Migrating from Page Rules to Modern Rules

This is the official Cloudflare recommendation. Here is the full mapping:

Page Rule SettingModern ReplacementWhere to Configure
Cache Level: Cache EverythingCache Rule → Eligible for cacheCaching → Cache Rules
Cache Level: BypassCache Rule → Bypass cacheCaching → Cache Rules
Edge Cache TTLCache Rule → Edge TTLCaching → Cache Rules
Browser Cache TTLCache Rule → Browser TTLCaching → Cache Rules
Bypass Cache on CookieCache Rule + condition: Cookie containsCaching → Cache Rules
Always Use HTTPSRedirect Rule (HTTP→HTTPS)Rules → Redirect Rules
Security Level overrideConfiguration RuleRules → Configuration Rules
Rocket Loader / Minify overrideConfiguration RuleRules → Configuration Rules
SSL overrideConfiguration RuleRules → Configuration Rules
Forwarding URL (301/302)Redirect RuleRules → Redirect Rules

Migration Checklist

□ 1. List all current Page Rules (Cloudflare → Rules → Page Rules)
□ 2. Categorise each rule by type:
- Cache-related → Cache Rules
- Redirects → Redirect Rules
- Security/SSL → Configuration Rules
- Performance → Configuration Rules
□ 3. Create the equivalent modern rules in the correct section
□ 4. Test each URL pattern to confirm behaviour is identical
□ 5. Disable the Page Rule (don't delete yet)
□ 6. Monitor for 24–48 hours
□ 7. Delete the Page Rule once confident

Example Migration: Cache Everything for Blog

Before (Page Rule):

URL: example.com/blog/*
Settings: Cache Level = Cache Everything, Edge Cache TTL = 1 day

After (Cache Rule):

When: URI Path starts with /blog
Then:
• Cache eligibility: Eligible for cache
• Edge TTL: Override to 86400 seconds (1 day)

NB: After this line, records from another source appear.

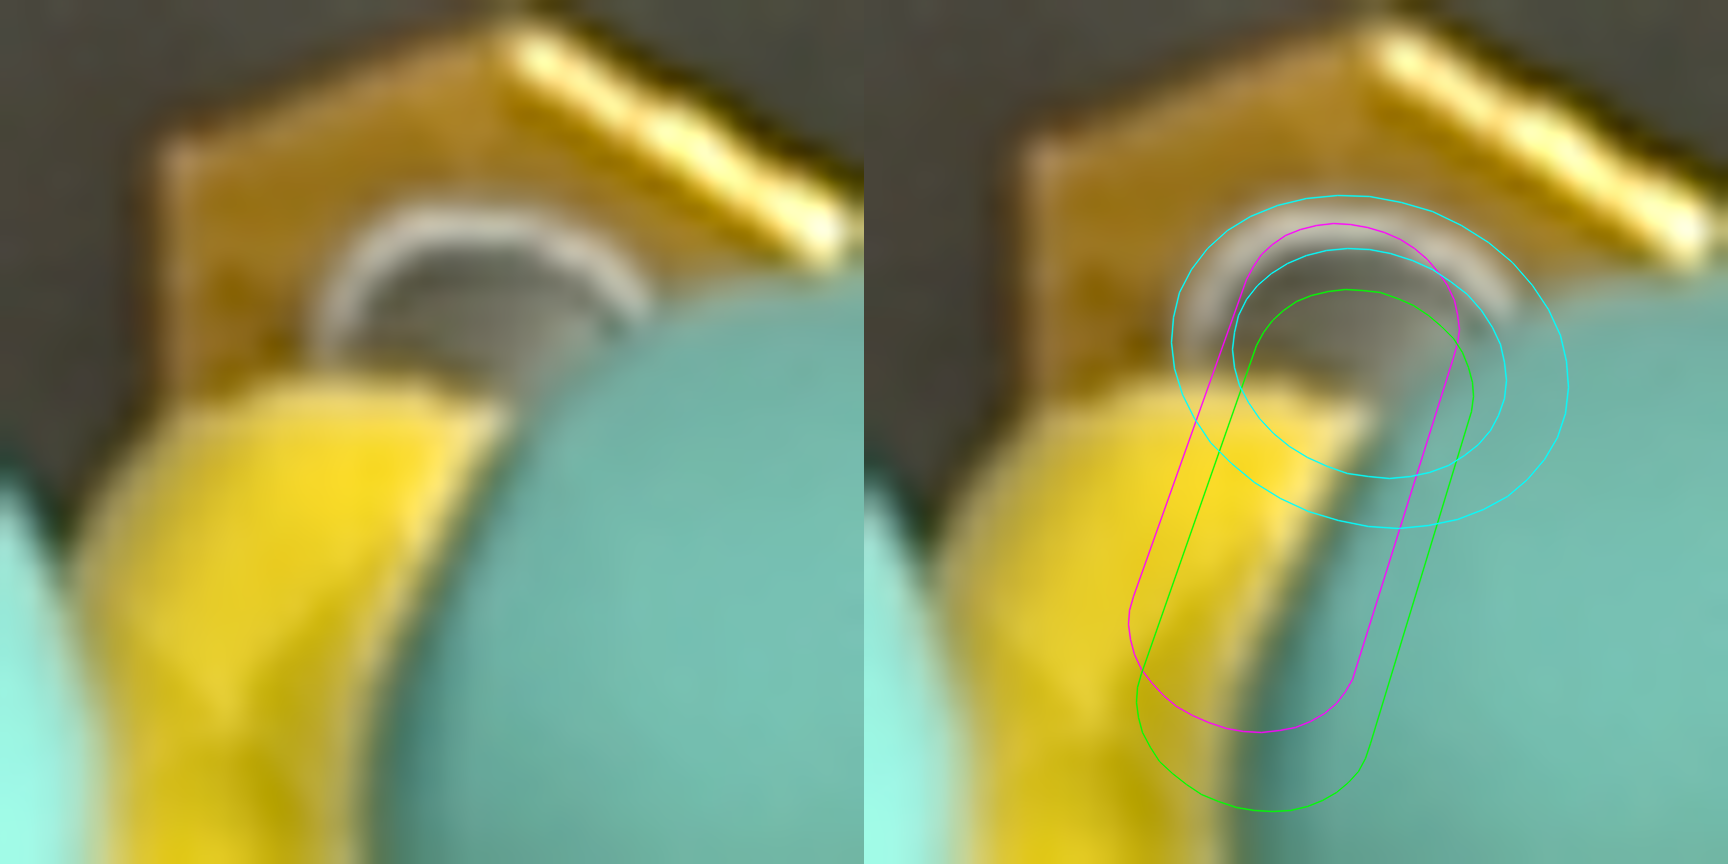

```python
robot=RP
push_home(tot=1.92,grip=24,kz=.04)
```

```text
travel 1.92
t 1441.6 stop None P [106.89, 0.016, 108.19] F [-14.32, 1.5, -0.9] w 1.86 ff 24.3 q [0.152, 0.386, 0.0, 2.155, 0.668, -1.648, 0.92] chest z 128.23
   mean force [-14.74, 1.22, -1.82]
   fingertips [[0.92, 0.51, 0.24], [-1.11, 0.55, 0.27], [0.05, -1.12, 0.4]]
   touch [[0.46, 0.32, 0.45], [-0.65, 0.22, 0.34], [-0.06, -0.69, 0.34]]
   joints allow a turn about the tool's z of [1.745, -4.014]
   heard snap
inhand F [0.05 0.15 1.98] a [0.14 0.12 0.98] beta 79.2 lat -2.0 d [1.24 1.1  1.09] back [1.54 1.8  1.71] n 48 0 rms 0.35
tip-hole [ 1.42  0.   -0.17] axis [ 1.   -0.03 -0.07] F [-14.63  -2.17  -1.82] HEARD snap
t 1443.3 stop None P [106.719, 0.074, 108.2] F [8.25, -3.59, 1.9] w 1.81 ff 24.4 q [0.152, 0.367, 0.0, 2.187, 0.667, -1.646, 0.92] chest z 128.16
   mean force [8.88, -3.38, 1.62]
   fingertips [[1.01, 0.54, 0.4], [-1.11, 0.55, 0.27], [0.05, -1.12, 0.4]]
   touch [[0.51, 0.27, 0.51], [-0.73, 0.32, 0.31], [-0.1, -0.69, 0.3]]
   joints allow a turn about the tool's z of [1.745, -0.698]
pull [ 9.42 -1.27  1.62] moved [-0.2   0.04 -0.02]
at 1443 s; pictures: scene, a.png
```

Advantages of the Cache Rule:

  • Uses the visual expression builder (no glob syntax to remember)
  • Can combine with AND/OR conditions (e.g., only cache if NOT logged in)
  • Doesn't consume one of your 3 precious free Page Rules

Page Rules Execution Order

Page Rules run in priority order — the rule with the lowest position number (displayed in the dashboard) executes first. If a Page Rule matches, Cloudflare continues checking other rules for additional settings, unlike Cache Rules which stop at the first match.

This means two Page Rules for the same URL can both apply, which can create unexpected interactions. Modern rules (Cache Rules, Redirect Rules, etc.) are more explicit about this.

When Page Rules Are Still Acceptable

Despite the migration recommendation, Page Rules remain acceptable when:

  1. You're on Free plan and only have 1–2 cache overrides to set — Page Rules and Cache Rules consume from different quotas. You have 3 Page Rules AND 10 Cache Rules on the free plan. Using a Page Rule for simple cache overrides doesn't "cost" any of your 10 Cache Rule slots.
  2. You need multiple unrelated settings for one URL in one rule — A Page Rule can set Cache Level, Security Level, and Browser TTL in a single rule. Modern rules require one rule per category.
  3. You have existing Page Rules that work correctly — There is no urgency to migrate rules that are functioning well.

Common Misconceptions

"Page Rules are being removed"

Reality: Cloudflare has stated Page Rules will not be removed. They are in maintenance mode — no new features — but all existing rules will continue working indefinitely.

"I can only apply one setting per Page Rule"

Reality: A single Page Rule can apply multiple settings simultaneously — e.g., Cache Everything + Browser TTL + Security Level all from one rule. This is actually one advantage Page Rules have over the individual modern rule types.

"Page Rules run before Cache Rules"

Reality: The Ruleset Engine processes rules in a specific order. Cache Rules currently run before Page Rules in the execution pipeline. If both match, Cache Rules take precedence for cache settings.

Key Takeaways

  • Page Rules are the legacy per-URL configuration system — powerful but limited to 3 on the free plan.
  • They use glob syntax (* as wildcard) to match URL patterns.
  • A single rule can apply multiple, different settings simultaneously.
  • Cache Level: Cache Everything is the core Page Rule cache setting — equivalent to "Eligible for cache" in Cache Rules.
  • Migrate to modern rules (Cache Rules, Redirect Rules, Configuration Rules) for new work — they have higher free-tier limits and more powerful conditions.
  • Page Rules are not being removed — migration is recommended, not required.